Kate: I thought it might be nice [01:04:00] to kinda draw a conclusion with this. This is so embarrassing, but I feel also I’m going to just put myself out there because it’s so illustrative of what we’ve been talking about of just sort of like the pathway, decision pathways, and thenso I was on vacation in Miami, like last week, you know, with, my family. And when I’m in a good mood, like, it’s very easy for me to be patient and take a step back and all the stuff that, you know, Jeanette was mentioning, right. But like, I’m pregnant was like really hot in Miami. Well, in hot weather, so, so we went to this cute little Cuban coffee shop and they had ‘paletas’ like fresh popsicles.

Kate: So I thought, oh, how fun, like, they had never had a Popsicle let’s get one for her, right. It was my idea. Watermelon Popsicle then somehow like popped into my head. Oh, I should use this as an opportunity for us to discuss the concept of sharing. Cause we’ve been trying to do that. So I told her, I was like, mommy and Raya are going to share this Popsicle, right. So, I take it and then I take a lick and then I was like, mommy’s going to give you this Popsicle, we are going to share. So she [01:05:00] takes it and then of course she wants the whole thing, right. I mean, she’s like 22 months, but like, anyway, so she starts like, pawing it.

 And I was like, okay, well, can you let mommy hold the Popsicle? You can eat it, but we’re sharing and then just let me hold it. Because otherwise it was just like melting all over her hands and the stuff and then she refused. And then she’s had like started having this epic meltdown in the coffee shop.

Kate: And I was like, okay, I’m going to stay calm. I’m not going to be that parent that yells at their kid in the coffee shop. So I told Nirav I was like, let’s leave since she’s having this meltdown. And so I took the Popsicle and I was like, I don’t know why I picked, Nirav later on was like, why did you pick this one thing as a thing to die on? You know? Like why didn’t you just give her the fucking Popsicle? I just let her do whatever she wanted with it.
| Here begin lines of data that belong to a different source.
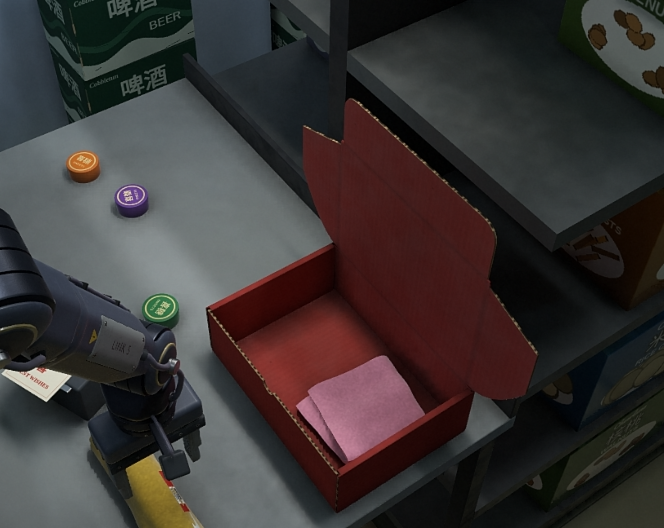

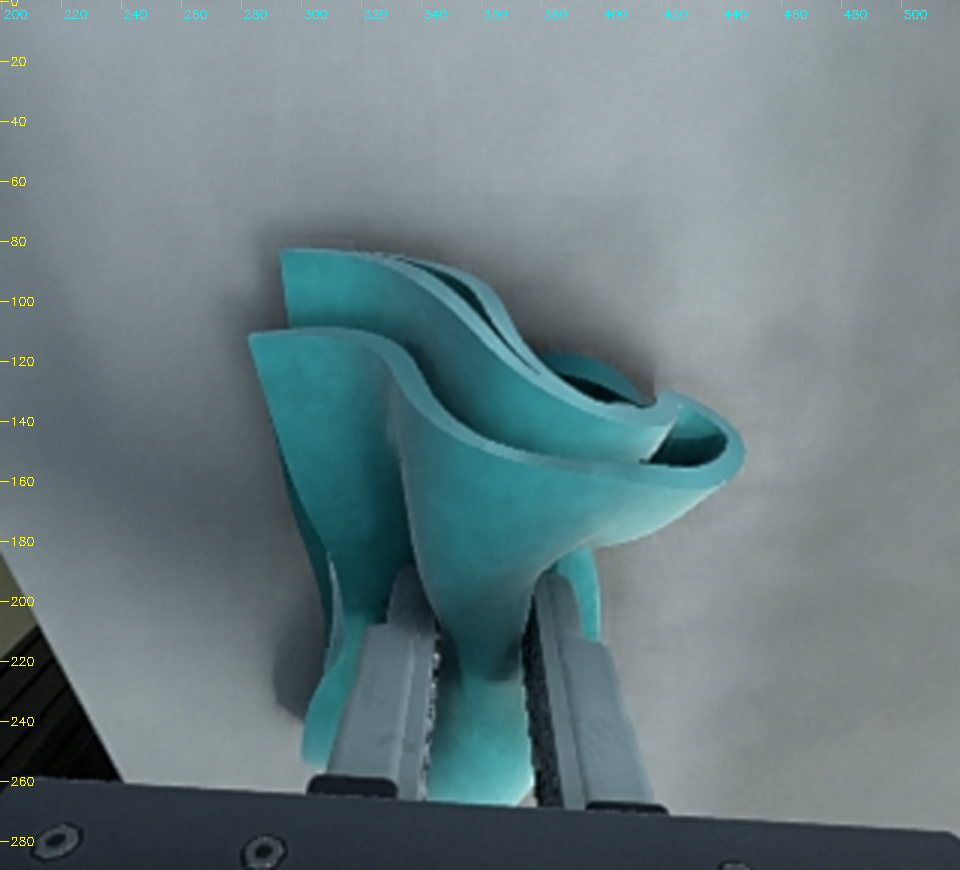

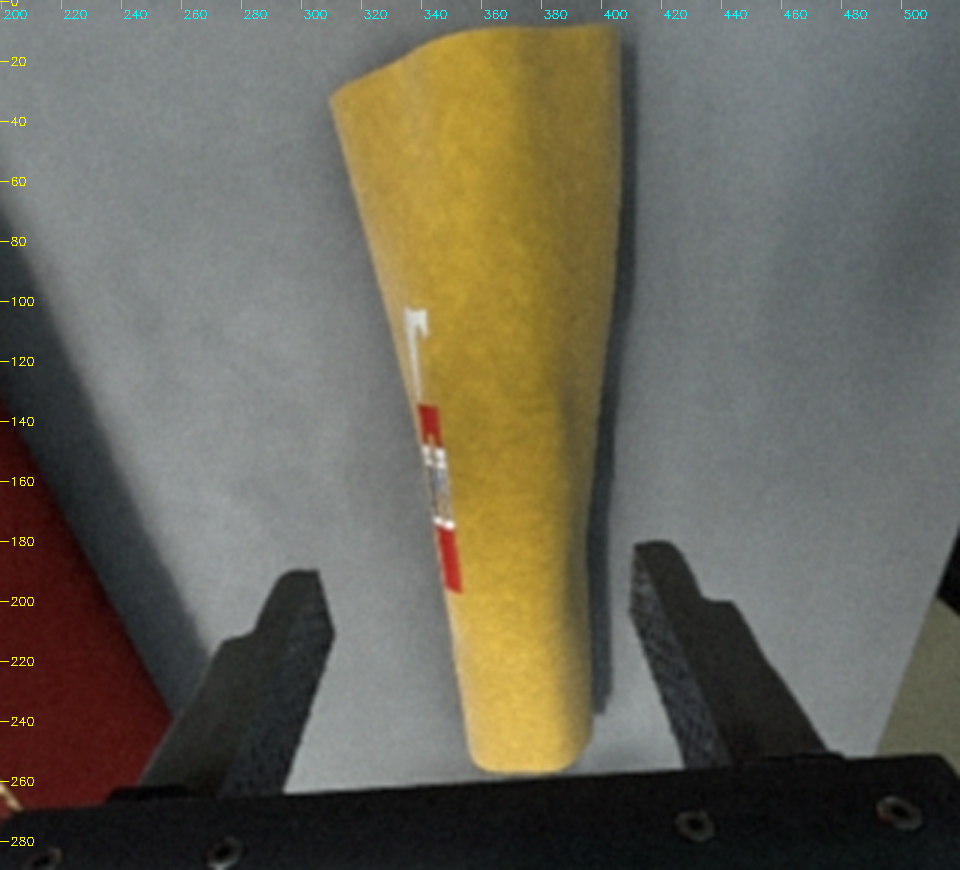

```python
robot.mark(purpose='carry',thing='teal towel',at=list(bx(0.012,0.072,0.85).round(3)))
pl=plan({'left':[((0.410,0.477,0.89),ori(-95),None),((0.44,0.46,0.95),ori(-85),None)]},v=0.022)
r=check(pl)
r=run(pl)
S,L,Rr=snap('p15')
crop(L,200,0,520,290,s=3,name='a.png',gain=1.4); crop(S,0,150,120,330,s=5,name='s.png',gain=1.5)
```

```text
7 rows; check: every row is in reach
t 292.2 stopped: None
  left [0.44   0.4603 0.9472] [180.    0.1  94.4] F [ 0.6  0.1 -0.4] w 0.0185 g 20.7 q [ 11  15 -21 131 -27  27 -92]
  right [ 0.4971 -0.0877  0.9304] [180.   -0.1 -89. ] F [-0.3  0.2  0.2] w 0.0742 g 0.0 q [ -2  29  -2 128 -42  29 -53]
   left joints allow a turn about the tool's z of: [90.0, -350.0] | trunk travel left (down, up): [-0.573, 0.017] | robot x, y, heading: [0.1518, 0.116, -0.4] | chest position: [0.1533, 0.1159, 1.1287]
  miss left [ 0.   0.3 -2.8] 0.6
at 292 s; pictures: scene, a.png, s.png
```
But I was like, in the moment, I was like, I have to take a stand as a parent. Usually I’m much more indulgent, but like, you know, in that moment I was, it must’ve been something about like, you know, my lizard brain being influenced by my grandparents. You have to make a stand. Otherwise she will keep violating all these boundaries. Anyway, I took a stand. Didn’t give her the Popsicle because she kept on like wanting to touch it and take it and not give it back to me. Oh [01:06:00] my gosh. The meltdown continued the point where, uh, she was just like snot. It was like fuck. And then I was like eating Popsicles, I was like, ‘look, mommy’s eating the Popsicle [inaudible] after you let me hold it because we’re sharing’ didn’t work. I mean, so basically it’s how it ended.
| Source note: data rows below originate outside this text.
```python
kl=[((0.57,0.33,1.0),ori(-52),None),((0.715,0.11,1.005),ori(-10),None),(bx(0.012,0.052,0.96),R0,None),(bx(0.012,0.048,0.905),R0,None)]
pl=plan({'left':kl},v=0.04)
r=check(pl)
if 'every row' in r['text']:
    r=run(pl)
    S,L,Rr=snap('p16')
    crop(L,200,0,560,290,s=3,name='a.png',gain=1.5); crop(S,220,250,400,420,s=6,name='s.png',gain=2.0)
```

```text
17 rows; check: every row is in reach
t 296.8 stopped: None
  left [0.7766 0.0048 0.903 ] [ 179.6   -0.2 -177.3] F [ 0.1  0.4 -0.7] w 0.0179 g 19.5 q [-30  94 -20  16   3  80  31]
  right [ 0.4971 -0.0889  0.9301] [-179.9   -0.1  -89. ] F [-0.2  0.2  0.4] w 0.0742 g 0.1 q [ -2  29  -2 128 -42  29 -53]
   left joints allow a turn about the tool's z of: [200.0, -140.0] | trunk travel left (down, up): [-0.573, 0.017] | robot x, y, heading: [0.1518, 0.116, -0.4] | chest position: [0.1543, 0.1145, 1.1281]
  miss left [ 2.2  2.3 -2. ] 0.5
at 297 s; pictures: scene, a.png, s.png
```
Susan: So it was like Kate being like, you should want to share with me.

Kate: Just so the sharing thing was like very like, ‘oh, respectful parent teacher, kids had it. You know? But then the like taking the stand, like mommy is the right one and she’s going to use this example is definitely a very much like how my parents would have done it, you know, like stick to your principles, and so basically here’s how it ended. Uh, not, well, there was some a little bit left.
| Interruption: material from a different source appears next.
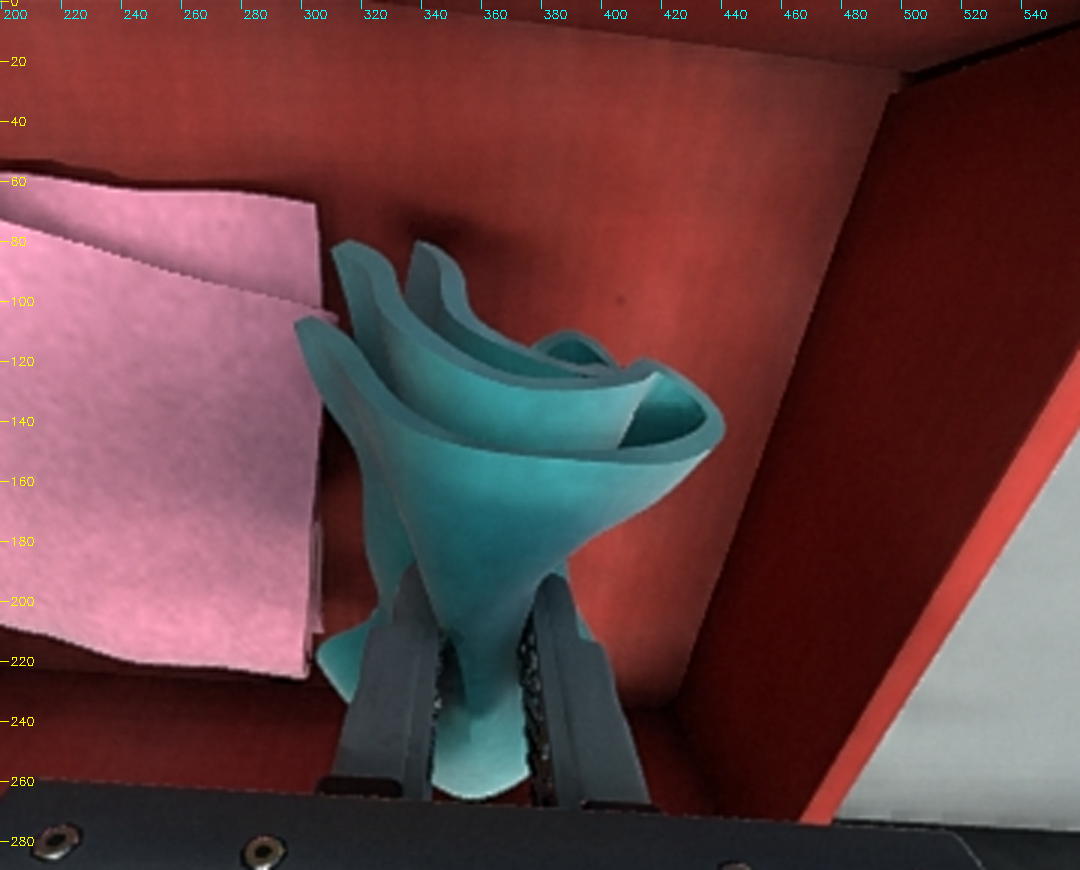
Kate: She was still like just meltdown, public meltdown and so Nirav’s like, just give it to her. I was like, okay, fine. So there’s like this much Popsicle left and then she eats and she’s very happy, but then it’s like totally ruined the mood. I’m tired, I’m hot. I’m like annoyed. And then she’s still not very happy cause she’s just ‘moo’ and she gets clingy-er when she gets upset to me. So anyway, Nirav was like, okay, let’s just abandon this endeavor. I’m going to get the car. But I was so upset with her. And then she kept making all this. I don’t know. So basically I [01:07:00] lost my shit at her. Okay. I won’t go into details, but Jeanette, you shouldn’t feel bad about yelling at your son for like the thermometer.

Kate: Because I really like totally lost my shit at her and I didn’t even want to talk to her because I was like, this is too triggering. Anyways. I looked back on that, I’m like, oh man, like I intended it to be that moment where, you know, maybe we’d have like a koombaya let’s share, like whatever [inaudible]. And then it ended with me being super triggered, very upset, being like angry and the way that, you know, I would see my parents being upset at each other or with me when I was kid, I was like, oh my God, I’m like perpetuating. Here’s how that was like a huge step back and Nirav and I talked about it, and he’s like, man, you really lost your shit.

Kate: I was like, I know. But he understood. So we kind of talked about how it was cause like he’s like, what do you think caused it? And so, I don’t know, I guess all this to say, like, you can still have the best of intentions and try. But this whole like once, maybe a couple steps forward, maybe like a giant ass step back, which is how it felt like. It’s tough, you know? And then you feel guilty and the guilt just eats at you. I was like, oh my God, what if I damaged her forever? Like now she’s like emotionally [01:08:00] unstable because I yelled at her in public, in Miami. And then, because I didn’t give her a Popsicle. I mean, I’m, you know what I mean? So I don’t know.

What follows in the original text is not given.